There is another reason U.S. military spending is so high, and it’s one that will be exceptionally difficult for Democrats in particular to confront. According to the political scientist Lindsay Cohn, the U.S. military finds itself in a benefits trap. One of the chief ways the U.S. military attracts and retains high-quality personnel is by offering benefits that are more generous than those available elsewhere in the labor market. This recruitment strategy doesn’t work nearly as well in market democracies with more expansive welfare states, where the lure of health care, childcare, education, and retirement benefits just isn’t the same. It is no coincidence that most European nato allies stuck with conscription long after it was phased out in the U.S., and a dire shortage of military manpower has prompted Annegret Kramp-Karrenbauer, German Chancellor Angela Merkel’s heir apparent, to muse about bringing it back.

But in the U.S., where the idea of conscription has been anathema for decades, a relatively generous suite of in-kind benefits has been an essential part of the civil-military contract, and it has contributed to dramatic increases in personnel costs in recent years, which are set to accelerate further. Cut all of the waste, fraud, and abuse you’d like (I’m with you) and you’ll still have to deal with rising health expenditures for U.S. service members and their dependents. Crack down on unscrupulous defense contractors (seriously, please do) and military pension benefits will still grow more difficult to sustain. To contain the Pentagon’s budget without drastically retrenching the U.S. role in the world would mean, at a minimum, sharply reducing future military benefits. Leaving aside the practical implications of doing so for maintaining an all-volunteer force, such a proposal would strike most Americans, who rightly celebrate military service as selfless, as offensive on its face.
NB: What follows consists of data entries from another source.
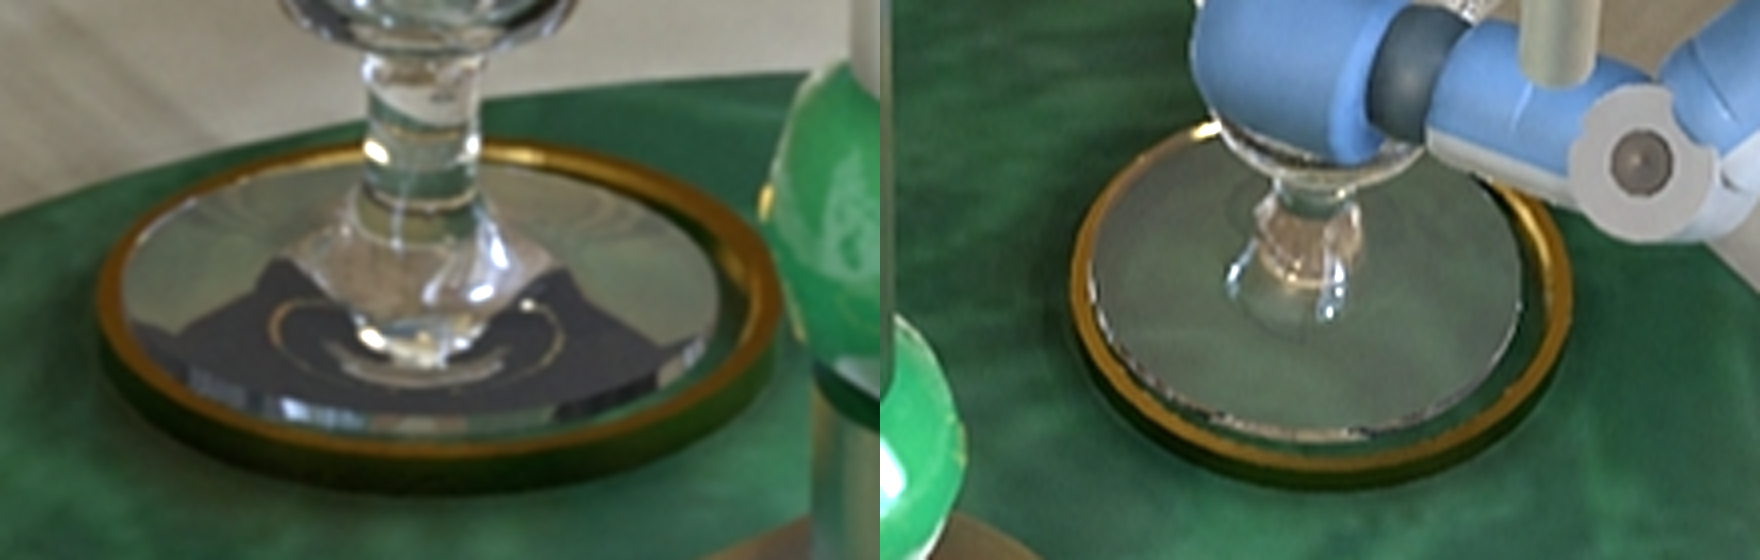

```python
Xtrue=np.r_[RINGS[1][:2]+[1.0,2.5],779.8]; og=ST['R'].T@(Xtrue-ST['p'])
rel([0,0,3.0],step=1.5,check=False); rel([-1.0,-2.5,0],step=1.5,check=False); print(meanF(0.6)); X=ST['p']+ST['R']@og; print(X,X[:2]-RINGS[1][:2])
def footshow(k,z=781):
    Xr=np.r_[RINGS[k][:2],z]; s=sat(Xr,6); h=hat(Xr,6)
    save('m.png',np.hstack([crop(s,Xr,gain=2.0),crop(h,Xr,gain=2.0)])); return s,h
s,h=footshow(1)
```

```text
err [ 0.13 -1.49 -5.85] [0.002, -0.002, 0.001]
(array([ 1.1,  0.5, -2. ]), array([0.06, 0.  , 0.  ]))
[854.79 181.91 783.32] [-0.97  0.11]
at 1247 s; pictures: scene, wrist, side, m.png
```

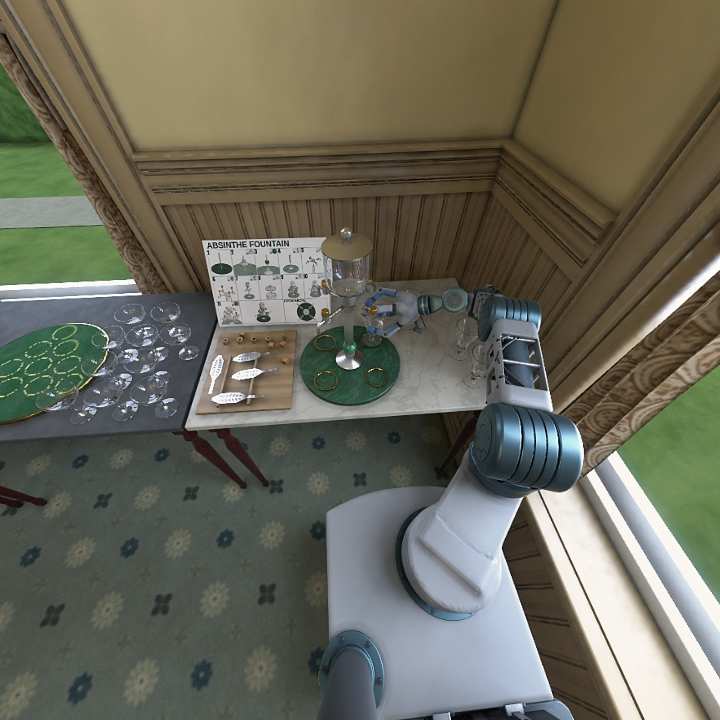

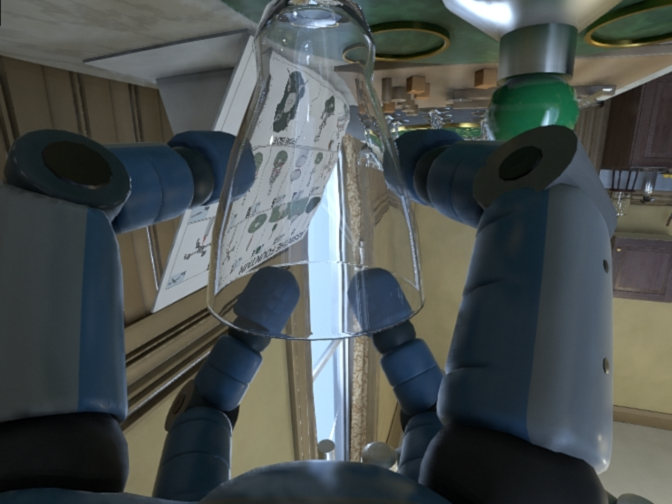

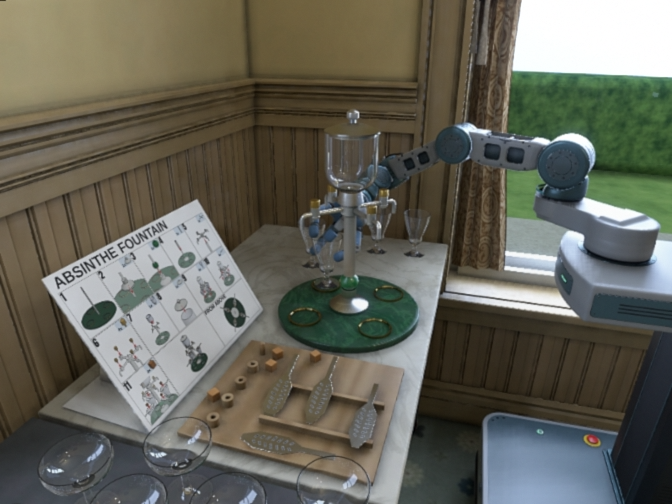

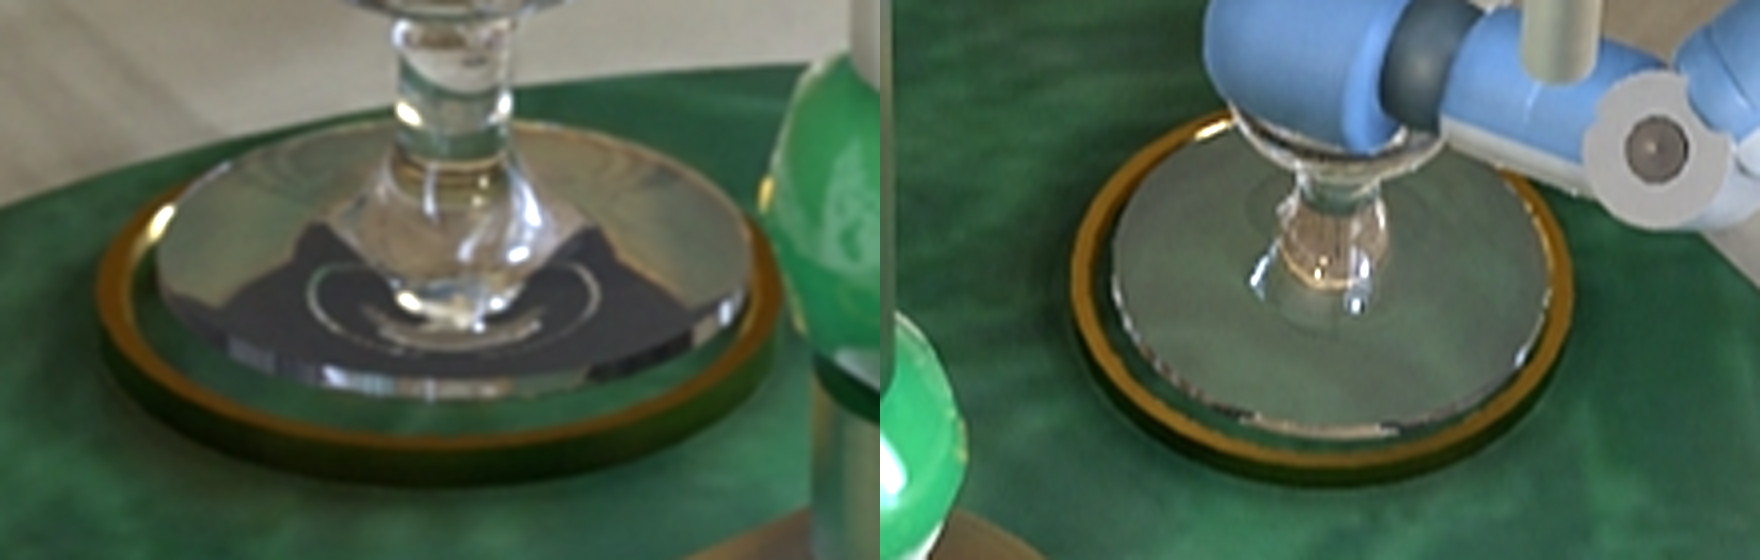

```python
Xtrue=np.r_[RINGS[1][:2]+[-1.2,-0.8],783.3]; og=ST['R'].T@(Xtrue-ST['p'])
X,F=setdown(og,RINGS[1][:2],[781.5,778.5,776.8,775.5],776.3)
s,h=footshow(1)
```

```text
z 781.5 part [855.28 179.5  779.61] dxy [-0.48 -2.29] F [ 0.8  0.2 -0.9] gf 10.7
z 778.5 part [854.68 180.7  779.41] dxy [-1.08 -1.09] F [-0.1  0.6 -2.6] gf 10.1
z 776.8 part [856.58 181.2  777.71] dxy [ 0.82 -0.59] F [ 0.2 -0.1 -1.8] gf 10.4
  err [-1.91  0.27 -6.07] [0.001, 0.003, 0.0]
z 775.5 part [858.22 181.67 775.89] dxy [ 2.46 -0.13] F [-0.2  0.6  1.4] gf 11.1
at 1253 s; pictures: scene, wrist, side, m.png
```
Dovish left-wingers have tended to be more vulnerable to charges of being insufficiently concerned about the welfare of service members and veterans than hawkish right-wingers, as galling as that must seem to those in the former camp who see themselves as keeping military personnel out of harm’s way. Insofar as debates over the Pentagon’s budget become debates about military pay and benefits, expect them to become more treacherous for the revitalized left, not less.    

And that is why I suspect that in the event a Democratic president is inaugurated come 2021, a possibility it would be foolish to discount, U.S. military spending will continue its upward drift on her or his watch, and the world will be better for it. I look forward to the commissioning of the U.S.S. Eugene V. Debs.